In Unionville, Chester County, Lauren Simko, 29, is planting her one-acre property to grow more of her own ingredients for her Arete Herbs, which sells teas, elixirs, and bitters weekly at the Kennett Square and East Goshen farmers' markets. She has a master's in public health and three years of herbalism training, but to her, the resurgence of plant-based medicine marks a return to folk wisdom.
And Katelyn Melvin, 27, an ethnobotanist by training, has been making tulsi bitters and elderberry syrup for three years as Tooth of the Lion Farm & Apothecary. Right now, she buys ingredients from local farmers, but starting next spring, she will grow them herself, on a farm an hour and a half north of the city in Orwigsburg.
Some customers use her creations as craft cocktail ingredients, while others seek health benefits.

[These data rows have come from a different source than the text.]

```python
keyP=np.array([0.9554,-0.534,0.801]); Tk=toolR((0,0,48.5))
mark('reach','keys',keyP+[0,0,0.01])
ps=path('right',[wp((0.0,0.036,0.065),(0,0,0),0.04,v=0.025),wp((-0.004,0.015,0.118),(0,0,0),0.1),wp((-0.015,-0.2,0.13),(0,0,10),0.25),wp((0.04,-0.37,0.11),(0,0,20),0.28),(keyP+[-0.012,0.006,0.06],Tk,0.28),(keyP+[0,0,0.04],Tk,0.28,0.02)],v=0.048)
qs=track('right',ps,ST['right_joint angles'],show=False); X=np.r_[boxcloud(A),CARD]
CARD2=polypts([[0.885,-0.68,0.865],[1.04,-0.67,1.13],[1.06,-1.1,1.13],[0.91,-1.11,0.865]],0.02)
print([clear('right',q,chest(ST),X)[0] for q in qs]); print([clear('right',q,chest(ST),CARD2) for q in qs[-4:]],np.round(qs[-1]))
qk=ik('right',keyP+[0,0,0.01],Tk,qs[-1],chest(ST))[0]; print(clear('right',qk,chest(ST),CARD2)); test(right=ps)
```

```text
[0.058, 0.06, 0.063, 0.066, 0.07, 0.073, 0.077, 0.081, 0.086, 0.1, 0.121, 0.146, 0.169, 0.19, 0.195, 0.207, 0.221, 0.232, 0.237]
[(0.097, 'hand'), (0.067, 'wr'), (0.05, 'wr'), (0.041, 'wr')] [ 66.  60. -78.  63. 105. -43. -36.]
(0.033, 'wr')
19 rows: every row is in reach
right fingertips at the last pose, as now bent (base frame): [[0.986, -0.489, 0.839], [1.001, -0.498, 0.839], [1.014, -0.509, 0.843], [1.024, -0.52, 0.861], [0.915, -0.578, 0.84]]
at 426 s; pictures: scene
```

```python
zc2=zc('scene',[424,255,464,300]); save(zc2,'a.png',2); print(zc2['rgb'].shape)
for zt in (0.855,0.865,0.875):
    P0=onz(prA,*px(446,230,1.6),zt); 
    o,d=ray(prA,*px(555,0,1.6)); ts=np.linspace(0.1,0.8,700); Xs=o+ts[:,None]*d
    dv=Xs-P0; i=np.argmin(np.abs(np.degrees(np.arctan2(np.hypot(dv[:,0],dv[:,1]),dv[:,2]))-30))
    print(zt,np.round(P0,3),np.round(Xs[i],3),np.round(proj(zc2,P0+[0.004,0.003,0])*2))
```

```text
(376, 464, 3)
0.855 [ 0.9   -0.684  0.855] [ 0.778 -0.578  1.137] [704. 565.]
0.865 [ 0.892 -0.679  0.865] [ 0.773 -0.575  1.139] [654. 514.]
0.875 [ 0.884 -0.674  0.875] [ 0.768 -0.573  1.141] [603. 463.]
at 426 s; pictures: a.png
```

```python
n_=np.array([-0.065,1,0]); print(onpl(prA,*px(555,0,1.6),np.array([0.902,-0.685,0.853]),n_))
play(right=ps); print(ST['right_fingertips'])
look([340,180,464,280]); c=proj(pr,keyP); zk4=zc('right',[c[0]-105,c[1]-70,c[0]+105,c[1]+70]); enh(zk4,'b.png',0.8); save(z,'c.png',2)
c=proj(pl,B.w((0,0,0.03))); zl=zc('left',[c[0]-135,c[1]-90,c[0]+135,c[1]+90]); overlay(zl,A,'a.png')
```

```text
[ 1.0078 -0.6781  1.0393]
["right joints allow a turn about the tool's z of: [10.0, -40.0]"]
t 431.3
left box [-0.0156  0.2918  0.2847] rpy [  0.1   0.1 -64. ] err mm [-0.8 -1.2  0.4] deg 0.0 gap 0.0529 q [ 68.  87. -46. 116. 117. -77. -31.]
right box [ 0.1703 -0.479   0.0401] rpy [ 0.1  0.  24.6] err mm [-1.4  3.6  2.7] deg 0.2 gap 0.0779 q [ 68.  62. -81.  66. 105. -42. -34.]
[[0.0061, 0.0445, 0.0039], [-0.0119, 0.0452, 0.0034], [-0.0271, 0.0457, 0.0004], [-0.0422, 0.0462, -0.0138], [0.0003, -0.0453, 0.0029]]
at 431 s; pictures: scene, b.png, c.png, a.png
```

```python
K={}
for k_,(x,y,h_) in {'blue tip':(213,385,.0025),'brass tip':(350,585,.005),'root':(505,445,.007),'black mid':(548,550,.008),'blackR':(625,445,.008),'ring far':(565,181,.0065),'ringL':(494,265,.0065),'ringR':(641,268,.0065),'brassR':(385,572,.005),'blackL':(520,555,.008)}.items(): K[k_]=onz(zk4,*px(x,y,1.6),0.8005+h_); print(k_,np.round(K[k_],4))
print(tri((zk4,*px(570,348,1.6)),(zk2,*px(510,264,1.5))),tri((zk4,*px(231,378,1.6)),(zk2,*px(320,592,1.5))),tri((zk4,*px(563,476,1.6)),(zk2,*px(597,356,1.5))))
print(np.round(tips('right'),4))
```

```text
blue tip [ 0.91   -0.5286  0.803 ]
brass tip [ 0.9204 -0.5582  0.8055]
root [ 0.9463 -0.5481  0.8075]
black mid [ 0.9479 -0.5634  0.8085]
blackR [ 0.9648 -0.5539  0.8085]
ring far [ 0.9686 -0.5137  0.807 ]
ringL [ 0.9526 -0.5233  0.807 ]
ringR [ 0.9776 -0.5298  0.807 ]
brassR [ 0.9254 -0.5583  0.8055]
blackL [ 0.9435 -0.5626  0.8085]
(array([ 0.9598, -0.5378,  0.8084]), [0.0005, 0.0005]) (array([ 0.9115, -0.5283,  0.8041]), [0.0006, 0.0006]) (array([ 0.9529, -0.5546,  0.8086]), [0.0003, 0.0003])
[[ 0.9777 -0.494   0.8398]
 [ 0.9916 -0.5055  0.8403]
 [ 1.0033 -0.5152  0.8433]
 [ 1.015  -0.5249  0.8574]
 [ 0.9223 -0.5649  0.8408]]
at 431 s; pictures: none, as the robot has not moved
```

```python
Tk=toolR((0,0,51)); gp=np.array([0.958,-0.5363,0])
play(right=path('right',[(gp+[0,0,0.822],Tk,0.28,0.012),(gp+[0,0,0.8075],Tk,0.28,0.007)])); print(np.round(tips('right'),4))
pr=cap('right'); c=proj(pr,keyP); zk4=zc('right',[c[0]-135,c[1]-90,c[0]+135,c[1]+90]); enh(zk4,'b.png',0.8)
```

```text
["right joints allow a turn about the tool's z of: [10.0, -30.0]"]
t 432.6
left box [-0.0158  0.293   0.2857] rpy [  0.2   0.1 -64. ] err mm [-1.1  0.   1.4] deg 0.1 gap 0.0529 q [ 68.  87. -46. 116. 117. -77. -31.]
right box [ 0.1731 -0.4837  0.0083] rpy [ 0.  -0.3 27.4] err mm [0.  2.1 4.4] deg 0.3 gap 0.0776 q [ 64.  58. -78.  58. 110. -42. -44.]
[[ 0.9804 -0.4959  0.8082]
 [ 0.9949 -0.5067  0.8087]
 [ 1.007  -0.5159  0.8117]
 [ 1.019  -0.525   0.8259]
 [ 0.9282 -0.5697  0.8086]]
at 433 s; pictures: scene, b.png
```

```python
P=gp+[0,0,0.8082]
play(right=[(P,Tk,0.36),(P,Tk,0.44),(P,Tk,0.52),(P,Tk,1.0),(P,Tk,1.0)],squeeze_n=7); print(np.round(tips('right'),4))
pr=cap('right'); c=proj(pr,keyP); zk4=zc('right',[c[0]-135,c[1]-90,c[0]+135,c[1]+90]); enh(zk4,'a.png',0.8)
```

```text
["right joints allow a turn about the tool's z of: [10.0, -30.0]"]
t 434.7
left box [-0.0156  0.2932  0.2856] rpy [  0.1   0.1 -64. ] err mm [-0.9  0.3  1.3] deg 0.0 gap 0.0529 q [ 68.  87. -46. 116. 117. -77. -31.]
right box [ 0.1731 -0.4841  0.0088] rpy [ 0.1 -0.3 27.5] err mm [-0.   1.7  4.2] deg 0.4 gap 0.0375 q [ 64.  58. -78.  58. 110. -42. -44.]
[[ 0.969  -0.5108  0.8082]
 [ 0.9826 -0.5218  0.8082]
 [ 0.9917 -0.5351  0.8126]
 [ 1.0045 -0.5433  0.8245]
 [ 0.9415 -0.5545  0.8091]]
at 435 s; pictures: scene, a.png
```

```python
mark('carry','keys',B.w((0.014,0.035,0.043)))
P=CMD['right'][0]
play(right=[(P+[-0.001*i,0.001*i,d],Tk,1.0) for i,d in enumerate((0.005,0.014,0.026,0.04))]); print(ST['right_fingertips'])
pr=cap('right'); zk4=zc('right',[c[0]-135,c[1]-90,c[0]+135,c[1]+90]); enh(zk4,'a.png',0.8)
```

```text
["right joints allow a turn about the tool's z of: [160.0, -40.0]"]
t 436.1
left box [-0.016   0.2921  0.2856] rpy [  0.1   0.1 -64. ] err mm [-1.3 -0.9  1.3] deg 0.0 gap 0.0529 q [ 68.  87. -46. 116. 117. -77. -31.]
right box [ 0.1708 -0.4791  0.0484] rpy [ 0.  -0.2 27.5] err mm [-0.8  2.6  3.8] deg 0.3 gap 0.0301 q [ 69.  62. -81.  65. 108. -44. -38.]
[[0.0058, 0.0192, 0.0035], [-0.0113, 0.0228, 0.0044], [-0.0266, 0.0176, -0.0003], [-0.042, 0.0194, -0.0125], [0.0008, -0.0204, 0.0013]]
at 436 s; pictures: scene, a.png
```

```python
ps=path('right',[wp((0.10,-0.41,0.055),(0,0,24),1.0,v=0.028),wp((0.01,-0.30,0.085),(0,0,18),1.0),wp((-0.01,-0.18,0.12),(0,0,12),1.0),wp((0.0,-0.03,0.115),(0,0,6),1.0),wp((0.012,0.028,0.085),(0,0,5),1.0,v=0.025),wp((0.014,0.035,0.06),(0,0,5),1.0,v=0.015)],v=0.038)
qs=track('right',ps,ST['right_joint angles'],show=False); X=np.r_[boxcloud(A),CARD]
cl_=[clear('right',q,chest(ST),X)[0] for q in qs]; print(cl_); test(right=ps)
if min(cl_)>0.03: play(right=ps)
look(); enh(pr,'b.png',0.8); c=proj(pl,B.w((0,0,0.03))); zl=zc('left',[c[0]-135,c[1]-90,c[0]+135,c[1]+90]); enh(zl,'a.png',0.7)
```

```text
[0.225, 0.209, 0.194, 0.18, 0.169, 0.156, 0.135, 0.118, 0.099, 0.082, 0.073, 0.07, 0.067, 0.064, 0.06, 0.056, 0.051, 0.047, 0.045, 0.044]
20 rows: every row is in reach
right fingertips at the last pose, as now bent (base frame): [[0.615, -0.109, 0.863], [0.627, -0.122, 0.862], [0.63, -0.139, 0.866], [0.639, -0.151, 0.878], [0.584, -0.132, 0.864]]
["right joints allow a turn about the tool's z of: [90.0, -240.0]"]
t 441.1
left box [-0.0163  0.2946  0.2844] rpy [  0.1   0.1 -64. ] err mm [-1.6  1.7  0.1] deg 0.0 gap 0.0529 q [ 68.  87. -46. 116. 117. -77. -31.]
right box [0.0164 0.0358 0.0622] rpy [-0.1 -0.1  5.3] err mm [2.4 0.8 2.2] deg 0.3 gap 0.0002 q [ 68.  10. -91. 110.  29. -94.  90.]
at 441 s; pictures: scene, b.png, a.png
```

She has noticed that herbs are having a moment.
"It definitely is trendy right now. There's different hashtags for herbalism," she said. (See: #plantwitch.) "That has its benefits and its drawbacks, because herbs are so complicated."
Althea Baird, 29, of Southwest Philadelphia's Dust Sun Apothecary is also ambivalent. She has been selling homegrown herbal remedies through Philly Foodworks, the local-food-buying club, for three years.
"There's a trend of white young people, yuppies and hipsters, starting businesses like this," she said, "but it is such an old thing."
For example, she pointed to a tradition of medicinal herbs in the city's Puerto Rican community. One of Baird's inspirations is Iris Brown, a founder of the Las Parcelas gardens in Norris Square.
Marian Dalke, who now manages the gardens and a farm stand there, said that many older area residents still wanted rue for spiritual cleanses, hoja de bruja for ear infections, and chamomile for tea. "But getting into middle age and younger, it's less typical that people will have knowledge of the herbs," she said.
Herbalists are hoping to educate a new generation. Many, like Melvin and Shanahan, run regular workshops to that end. Whether they succeed will be critical to the success of their businesses.
Bauza, of Oma Herbal Teas, thinks they're off to a good start.
"I think, in the future, people will be as informed about what to do with herbs as they are about vegetables."